116 3rd St SE
Cedar Rapids, Iowa 52401
IOWA CITY — A first-ever “Diversity Market'' pop up will start this Saturday to highlight businesses in the south district of Iowa City.
The pop up will be at 611 Southgate Ave. by the Kingdom Center every Saturday from 3 to 7 p.m. and continue through July 10. The pilot market will feature fresh, homemade food from vendors such as Royceann’s Soul Food and Mama’s Chicken and Fish.

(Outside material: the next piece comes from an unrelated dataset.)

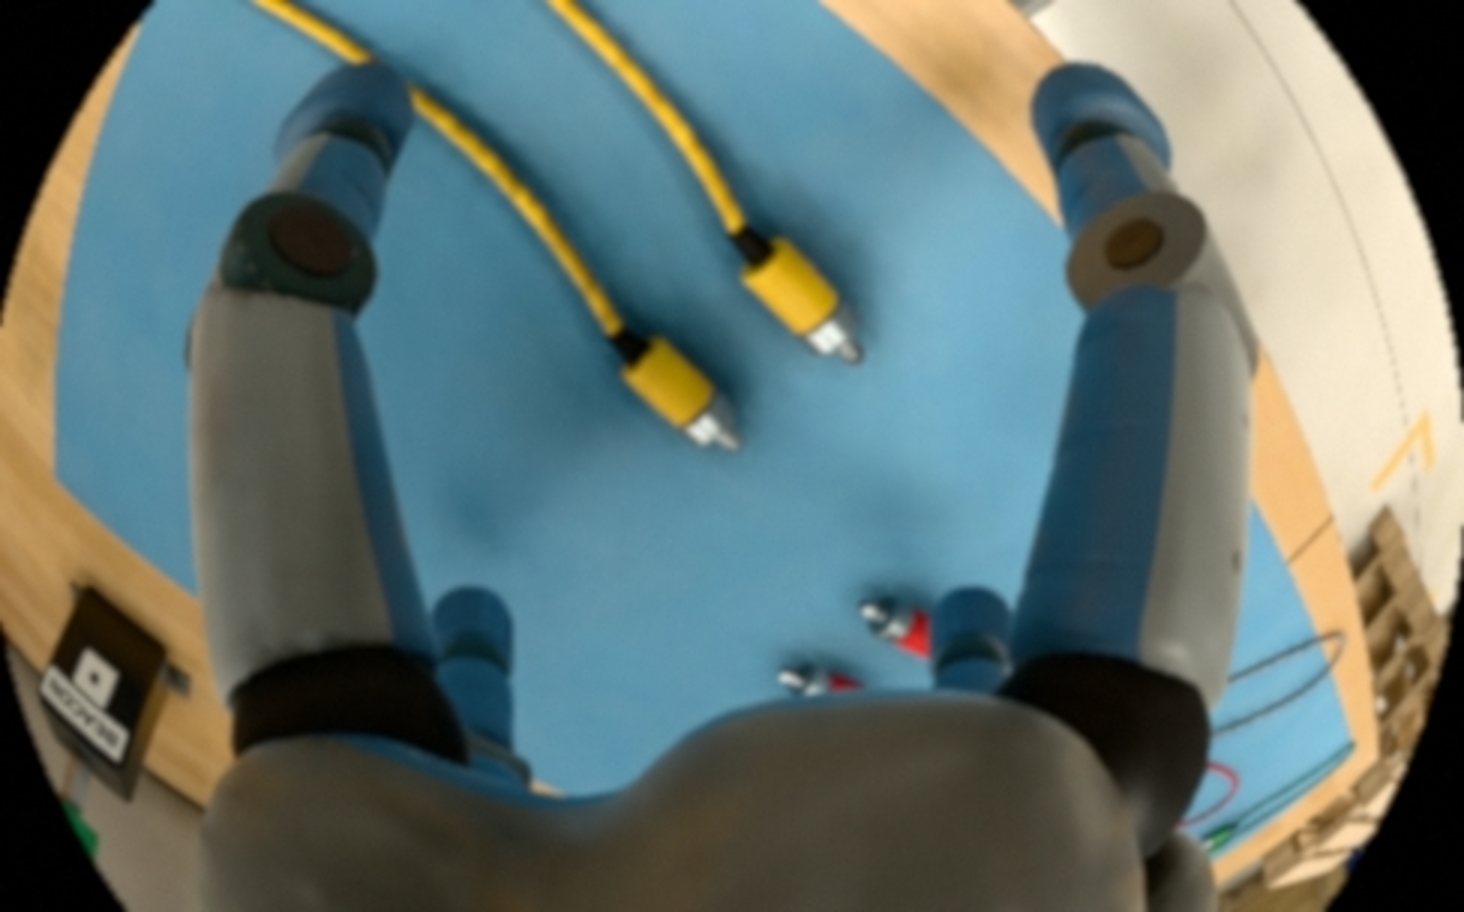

Other businesses such as Tax Wright, owned by Verness Wright, and Hannah Born Photography also will be featured, along with local products from emerging businesses including Nikki-Boo Kids, Art by Teagan, Artesanía de Colores, and others.

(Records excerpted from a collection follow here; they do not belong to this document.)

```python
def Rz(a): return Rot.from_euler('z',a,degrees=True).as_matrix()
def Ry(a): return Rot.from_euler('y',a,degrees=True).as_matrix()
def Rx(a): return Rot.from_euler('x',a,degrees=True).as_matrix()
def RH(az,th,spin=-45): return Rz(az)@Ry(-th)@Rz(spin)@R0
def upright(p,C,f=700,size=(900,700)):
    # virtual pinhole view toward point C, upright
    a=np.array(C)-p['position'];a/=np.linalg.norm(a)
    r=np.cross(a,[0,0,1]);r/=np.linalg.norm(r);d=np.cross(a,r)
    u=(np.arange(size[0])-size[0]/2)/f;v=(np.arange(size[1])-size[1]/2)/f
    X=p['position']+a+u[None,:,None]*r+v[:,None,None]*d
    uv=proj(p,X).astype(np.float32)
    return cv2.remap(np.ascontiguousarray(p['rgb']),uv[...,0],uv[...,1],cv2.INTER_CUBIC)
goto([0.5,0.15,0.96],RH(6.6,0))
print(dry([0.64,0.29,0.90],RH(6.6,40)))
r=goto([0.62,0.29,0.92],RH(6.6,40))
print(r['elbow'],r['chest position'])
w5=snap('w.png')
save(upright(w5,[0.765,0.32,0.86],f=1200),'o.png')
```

The community is invited to come eat, shop and encouraged to bring kids to enjoy the family-friendly activities.
The majority of vendors are women from historically underserved populations who are working to grow their business opportunities in Iowa City, according to a news release.

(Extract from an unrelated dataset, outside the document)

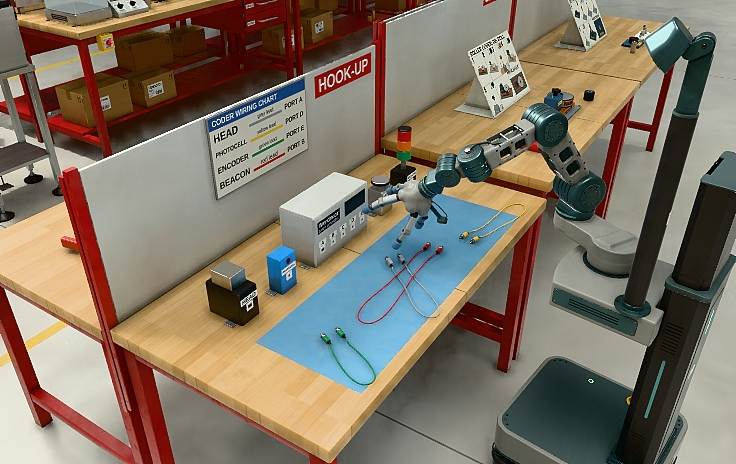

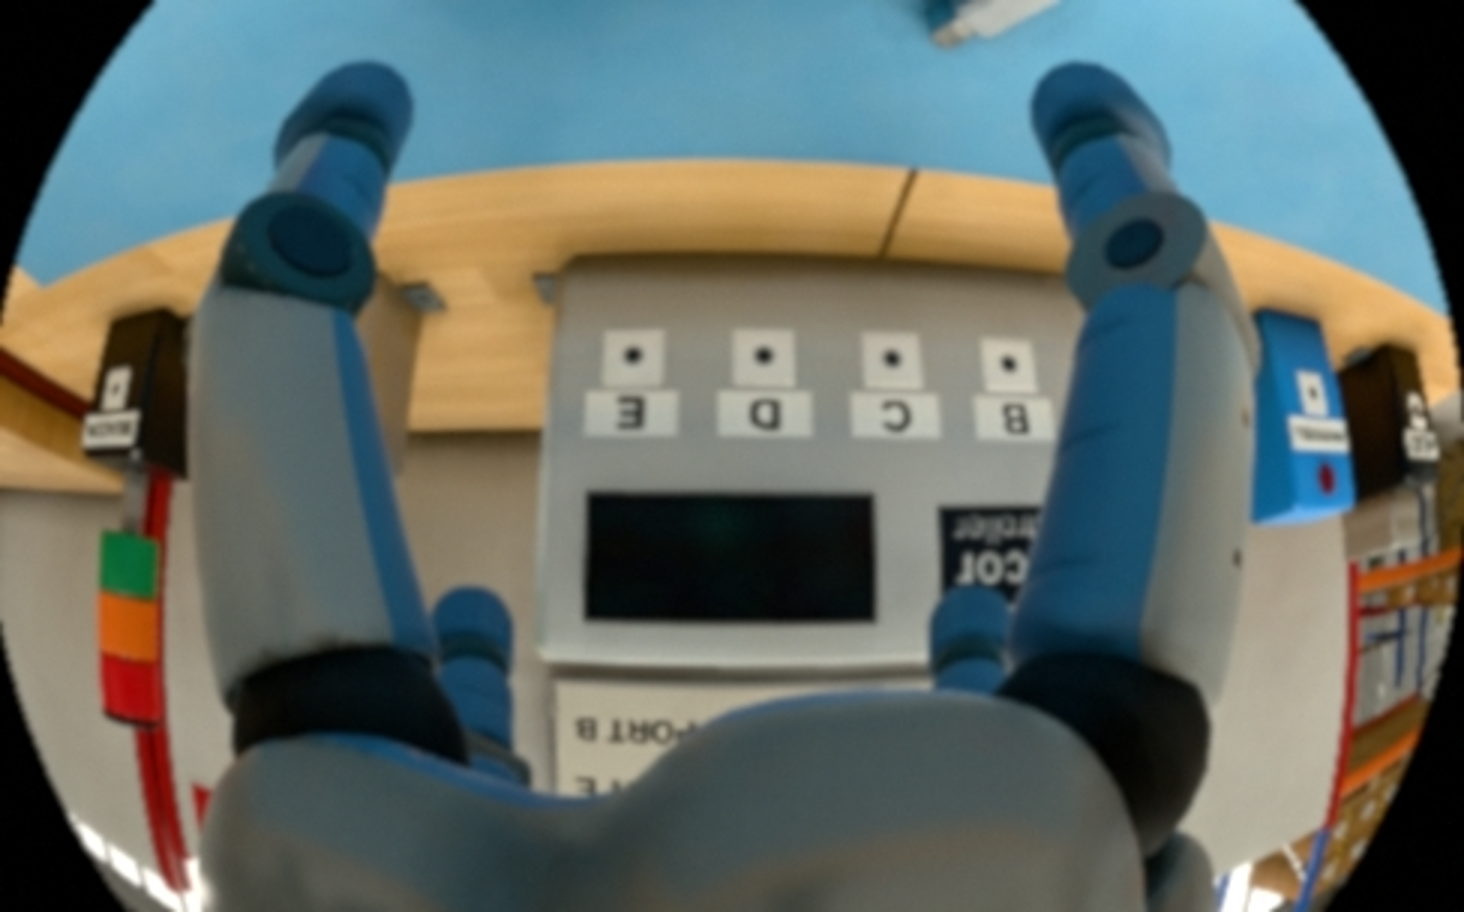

The event producers — local businessperson Tasha Lard, South District Neighborhood Association President Angie Jordan and community builder Marlén Mendoza — are working with vendors to support new entrepreneurs in the south district and find broader market appeal.
“We’re excited to provide local food vendors and immigrant entrepreneurs with opportunities to directly sell to their community members and grow their businesses through annual community family events like the Diversity Market,” Marlen Mendoza, co-founder of the Colectivo de Mujeres en Negocios or Collective of Women in Business, said in the statement. “This is a steppingstone in creating a potential yearlong market to replicate the success of Mercado on Fifth in Moline, Ill. We hope everyone can join us to buy local and support our local entrepreneurs.”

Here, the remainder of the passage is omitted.